Hi all, new to Kopia, I like what I read so far and been trying it out on several clients. However, I ran into what I think is an issue and unsure on how to resolve.
On my Unraid box, after I created the repo, I noticed it stored the password in base64, under /root/.config/kopia/repository.config.kopia-password.
That was without the --use-keyring option (shouldn’t it using keyring by default?). When I tried with Keyring, it gave me:
kopia: error: unable to connect to repository: error connecting to repository: unable to persist password: error saving password in key ring: exec: “dbus-launch”: executable file not found in $PATH, try --help
On one hand, I am not sure how to validate if Unraid can use dbus-launch and would love to have credentials stored securely, but I am also concerned to see credentials stored in what is effectively plain text, i.e. base64.

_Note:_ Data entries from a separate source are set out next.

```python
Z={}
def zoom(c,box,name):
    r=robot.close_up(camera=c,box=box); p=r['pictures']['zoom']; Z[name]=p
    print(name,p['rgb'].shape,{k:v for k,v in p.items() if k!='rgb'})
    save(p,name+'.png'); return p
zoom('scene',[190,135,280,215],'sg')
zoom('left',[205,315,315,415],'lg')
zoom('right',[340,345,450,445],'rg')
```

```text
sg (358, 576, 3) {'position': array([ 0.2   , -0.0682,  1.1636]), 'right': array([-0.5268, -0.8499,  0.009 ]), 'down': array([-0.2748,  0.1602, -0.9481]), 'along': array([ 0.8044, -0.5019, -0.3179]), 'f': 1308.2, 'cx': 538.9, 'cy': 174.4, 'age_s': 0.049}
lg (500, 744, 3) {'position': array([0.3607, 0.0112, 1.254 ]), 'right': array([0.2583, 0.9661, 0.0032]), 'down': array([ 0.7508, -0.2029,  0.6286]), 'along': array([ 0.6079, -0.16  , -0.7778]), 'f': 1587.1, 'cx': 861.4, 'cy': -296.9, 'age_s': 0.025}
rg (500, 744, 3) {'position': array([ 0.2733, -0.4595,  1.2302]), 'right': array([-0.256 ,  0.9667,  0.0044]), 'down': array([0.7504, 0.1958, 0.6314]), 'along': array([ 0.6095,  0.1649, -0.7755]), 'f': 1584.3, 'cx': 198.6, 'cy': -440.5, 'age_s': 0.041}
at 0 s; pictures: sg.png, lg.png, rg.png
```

Would someone have an insight into that? Thank you in advance!
Keyring is unfortunately unreliable on Linux (as you discovered) so it’s disabled by default.
I’d recommend the following options:
-
Get dbus-launch
installed on your machine, but configuration of that may be non-trivial without full desktop environment.
-
(Do nothing) and have kopia persist base64-encoded password in local file. The file is only readable by the user that started Kopia and root
which is generally assumed to be trusted. Storing plaintext credentials in files under user directory is not great, but quite common on Linux so this would be no exception and depending on your security needs may be appropriate (typically encrypted disk + strong local password + locked down remote access provide reasonable security even when attacker gets physical access to the machine, but there’s really not much that can be done against really sophisticated local side-channel attacks).
-
Do not persist passwords at all on connection (--no-persist-connection
) and instead always pass password manually using KOPIA_PASSWORD
environment variable or via --password
flag.
You can retrieve the password using some external command like so:
KOPIA_PASSWORD=$(my-password-command) kopia snapshot create ...

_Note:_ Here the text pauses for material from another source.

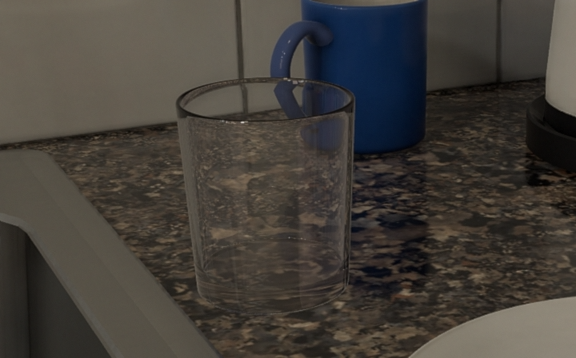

NOTE that ~/.config/kopia/repository.config
may still have some credentials (e.g. S3 access keys) and is currently not locally encrypted. Same argument can be made as for #1, but will try to fix that in future versions by encrypting this file with the KOPIA_PASSWORD
-derived key.
- Help improve Kopia by submitting PRs that will integrate with other key stores (such as https://www.vaultproject.io and others)
Thank you for the detailed explanations and offering several choices! Really appreciated!
I’d +1 not storing creds in the file and just having an option to ONLY pull them from an env var or something at runtime. In particular, I don’t even really want to password protect the files, I just don’t want my aws credentials in it if at all possible.